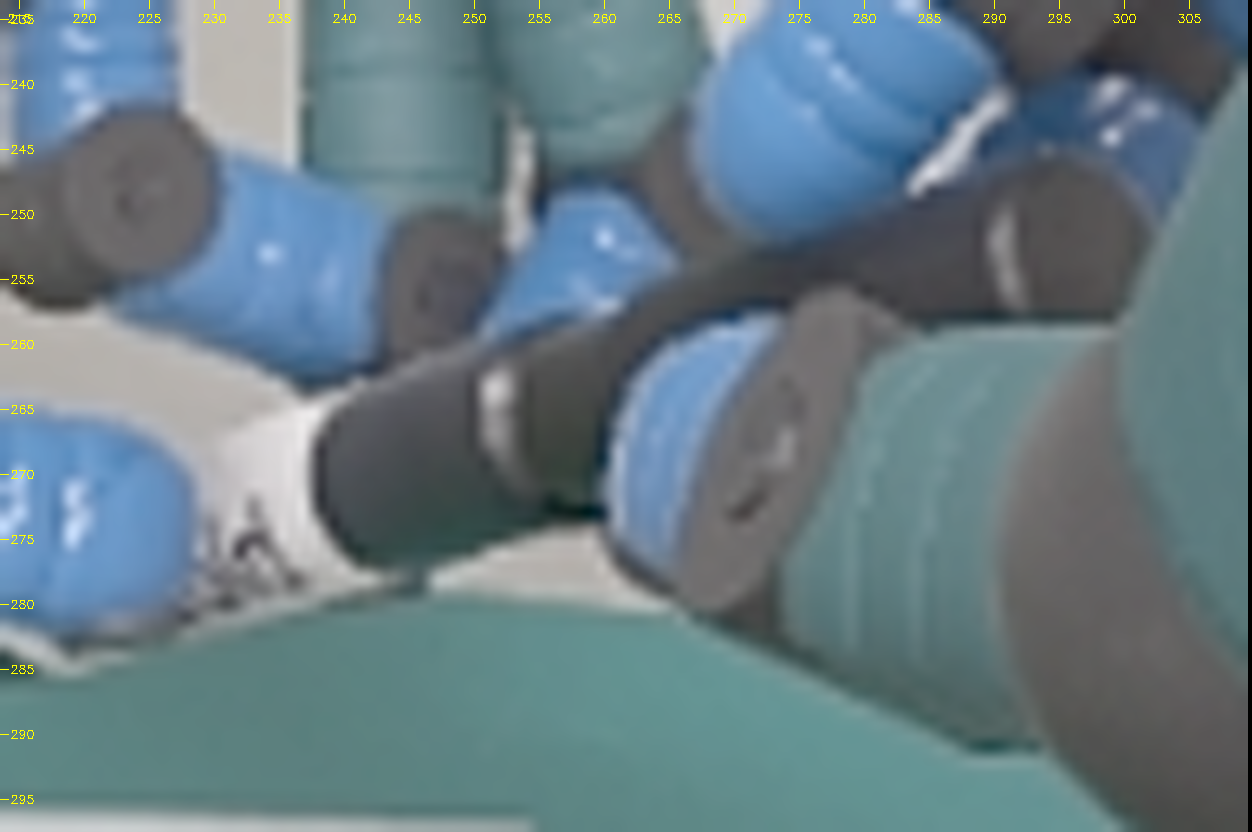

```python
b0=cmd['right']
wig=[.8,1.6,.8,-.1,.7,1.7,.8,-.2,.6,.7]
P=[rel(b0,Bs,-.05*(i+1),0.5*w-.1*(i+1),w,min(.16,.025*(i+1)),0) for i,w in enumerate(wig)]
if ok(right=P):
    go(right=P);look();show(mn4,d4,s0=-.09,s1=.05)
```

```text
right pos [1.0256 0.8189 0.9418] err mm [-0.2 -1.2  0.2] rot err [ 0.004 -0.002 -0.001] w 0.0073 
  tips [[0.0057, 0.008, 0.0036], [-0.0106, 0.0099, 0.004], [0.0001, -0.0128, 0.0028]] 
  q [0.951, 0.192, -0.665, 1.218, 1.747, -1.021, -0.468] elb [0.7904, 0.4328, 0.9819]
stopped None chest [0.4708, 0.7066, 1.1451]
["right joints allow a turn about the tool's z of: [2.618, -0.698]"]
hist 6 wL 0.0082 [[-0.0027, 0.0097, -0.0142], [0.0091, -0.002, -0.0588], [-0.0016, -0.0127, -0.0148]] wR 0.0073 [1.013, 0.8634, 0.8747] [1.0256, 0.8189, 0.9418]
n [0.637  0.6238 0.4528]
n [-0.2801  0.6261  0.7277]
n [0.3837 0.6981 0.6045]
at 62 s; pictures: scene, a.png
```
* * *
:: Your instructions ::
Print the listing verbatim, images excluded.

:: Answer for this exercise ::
```python
b0=cmd['right']
wig=[.8,1.6,.8,-.1,.7,1.7,.8,-.2,.6,.7]
P=[rel(b0,Bs,-.05*(i+1),0.5*w-.1*(i+1),w,min(.16,.025*(i+1)),0) for i,w in enumerate(wig)]
if ok(right=P):
    go(right=P);look();show(mn4,d4,s0=-.09,s1=.05)
```

```text
right pos [1.0256 0.8189 0.9418] err mm [-0.2 -1.2  0.2] rot err [ 0.004 -0.002 -0.001] w 0.0073 
  tips [[0.0057, 0.008, 0.0036], [-0.0106, 0.0099, 0.004], [0.0001, -0.0128, 0.0028]] 
  q [0.951, 0.192, -0.665, 1.218, 1.747, -1.021, -0.468] elb [0.7904, 0.4328, 0.9819]
stopped None chest [0.4708, 0.7066, 1.1451]
["right joints allow a turn about the tool's z of: [2.618, -0.698]"]
hist 6 wL 0.0082 [[-0.0027, 0.0097, -0.0142], [0.0091, -0.002, -0.0588], [-0.0016, -0.0127, -0.0148]] wR 0.0073 [1.013, 0.8634, 0.8747] [1.0256, 0.8189, 0.9418]
n [0.637  0.6238 0.4528]
n [-0.2801  0.6261  0.7277]
n [0.3837 0.6981 0.6045]
at 62 s; pictures: scene, a.png
```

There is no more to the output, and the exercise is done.